Now replace the same above scenario with Noel Gallagher, the songwriter and singer from the band Oasis, if you don't know who he is. He would be mobbed by thousands and thousands of fans. He writes and makes his own music. This is an example of someone that HYPMS wants.

​Can you see the difference?


Do you really think that HYPMS only accepts Noel Gallaghers? You are delusional. Majority of students getting in are sheep and just know how to play like Joshua Bell. I don’t know a single kid that was accepted who was like Noel Gallagher. They were either very ordinar legacy students with zero to mediocre ECs, recruited athletes, kids of influential parents etc.. not one of them was a creative kid. All sheep or all there because of connections.


DP. You don't have to be Noel Gallaghers, but you have something unique, HYPMS will take you over someone with 4.0 GPA & a high SAT. If I can teach a monkey long enough, that monkey can play violin a level or two below Joshua Bell. What I can't teach the monkey is how to write "don't look back in anger" lyrics or play guitar like Noel Gallaghers. The world is full of, as Randy Newman put it "and all the people dressed like monkeys" in his "I love L.A." lyric.

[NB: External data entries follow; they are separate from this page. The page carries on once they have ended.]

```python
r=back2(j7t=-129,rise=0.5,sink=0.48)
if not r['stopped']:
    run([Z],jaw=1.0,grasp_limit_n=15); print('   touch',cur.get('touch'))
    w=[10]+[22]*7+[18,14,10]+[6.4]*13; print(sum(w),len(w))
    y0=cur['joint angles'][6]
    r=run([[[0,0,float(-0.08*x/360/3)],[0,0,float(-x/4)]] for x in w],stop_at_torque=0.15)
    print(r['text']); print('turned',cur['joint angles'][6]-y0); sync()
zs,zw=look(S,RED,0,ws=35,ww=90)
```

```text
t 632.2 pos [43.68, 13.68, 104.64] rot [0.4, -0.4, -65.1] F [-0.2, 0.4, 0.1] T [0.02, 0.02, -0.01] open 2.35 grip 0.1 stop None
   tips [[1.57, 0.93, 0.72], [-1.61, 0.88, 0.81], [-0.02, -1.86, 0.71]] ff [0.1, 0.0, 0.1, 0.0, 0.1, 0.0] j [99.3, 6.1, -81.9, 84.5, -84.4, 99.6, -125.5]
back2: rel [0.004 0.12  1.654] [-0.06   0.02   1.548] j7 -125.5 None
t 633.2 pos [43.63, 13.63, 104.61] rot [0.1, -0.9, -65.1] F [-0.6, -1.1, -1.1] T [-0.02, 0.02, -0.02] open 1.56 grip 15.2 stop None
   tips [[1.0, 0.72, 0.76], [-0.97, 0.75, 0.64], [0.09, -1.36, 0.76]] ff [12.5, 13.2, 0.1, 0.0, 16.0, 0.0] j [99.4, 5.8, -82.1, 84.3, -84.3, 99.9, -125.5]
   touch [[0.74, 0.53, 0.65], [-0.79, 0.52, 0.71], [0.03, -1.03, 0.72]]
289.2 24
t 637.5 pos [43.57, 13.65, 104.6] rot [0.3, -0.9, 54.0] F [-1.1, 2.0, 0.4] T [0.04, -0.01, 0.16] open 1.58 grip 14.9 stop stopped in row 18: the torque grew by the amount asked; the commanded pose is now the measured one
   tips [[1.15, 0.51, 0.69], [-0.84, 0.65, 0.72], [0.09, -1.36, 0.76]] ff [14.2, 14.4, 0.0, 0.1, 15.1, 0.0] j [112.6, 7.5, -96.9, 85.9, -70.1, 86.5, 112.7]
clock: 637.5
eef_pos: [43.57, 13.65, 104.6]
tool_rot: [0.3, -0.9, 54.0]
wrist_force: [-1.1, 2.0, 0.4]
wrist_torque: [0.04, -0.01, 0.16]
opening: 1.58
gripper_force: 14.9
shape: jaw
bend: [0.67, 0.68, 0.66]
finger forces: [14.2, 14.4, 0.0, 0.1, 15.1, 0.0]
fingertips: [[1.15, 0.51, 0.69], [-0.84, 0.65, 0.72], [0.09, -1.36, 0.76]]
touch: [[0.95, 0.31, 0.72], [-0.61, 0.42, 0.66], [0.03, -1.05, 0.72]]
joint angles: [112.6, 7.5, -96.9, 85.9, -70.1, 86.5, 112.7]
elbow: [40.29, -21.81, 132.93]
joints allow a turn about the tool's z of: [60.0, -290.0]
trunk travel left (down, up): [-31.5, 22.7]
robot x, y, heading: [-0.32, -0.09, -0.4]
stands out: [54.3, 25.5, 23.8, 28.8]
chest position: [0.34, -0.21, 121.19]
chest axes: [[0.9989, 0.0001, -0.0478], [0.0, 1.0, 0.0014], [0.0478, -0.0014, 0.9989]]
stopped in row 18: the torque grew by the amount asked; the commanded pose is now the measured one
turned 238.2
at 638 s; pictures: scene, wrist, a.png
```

nonsense. teaching monkey to play violin is not easier than teaching it to write don't look back in anger. AI can do a much better job with the later.
Anonymous
Anonymous wrote:
Anonymous wrote:
Anonymous wrote:
Anonymous wrote:
Anonymous wrote:
Anonymous wrote:One of my coworkers' wife, who is an AO at an Ivy, said this to me at the company last year Christmas party:

How to get rejected by Ivies:
- I have 4.0 GPA with 12 AP classes
​AO response: There are 1500 Asian kids with the same achievement

- I am the violin first chair in the orchestra,
AO response: There are 1200 Asian kids with the same achievement

- I score 1570+ on the SAT
AO response: There are 1500 Asian kids with the same score as you

- I am an accomplished pianist
AO response: There are 800 Asian kids that can play piano just as good as you, if not better

- I found a nonprofit to help the homeless:
​AO response: There are 500 Asian kids that also do the same thing like you

How to get accepted by Ivies:

- I can play guitar like Slash of Guns 'n Roses. I can show you how I play "November Rain" or "sweet child o mine"
AO response: Now that's unique. We would love to have you at the university

- I have a TikTok influencer with over 2M followers
AO response: Amazing. You know how to monetize your influence. It means more exposure for the university. Welcome to the university.

You get the idea...


And this is why schools like Harvard, Stanford, Princeton, Duke, and Northwestern prioritize “individual achievement, notoriety, success, or ranking” in non-academic areas.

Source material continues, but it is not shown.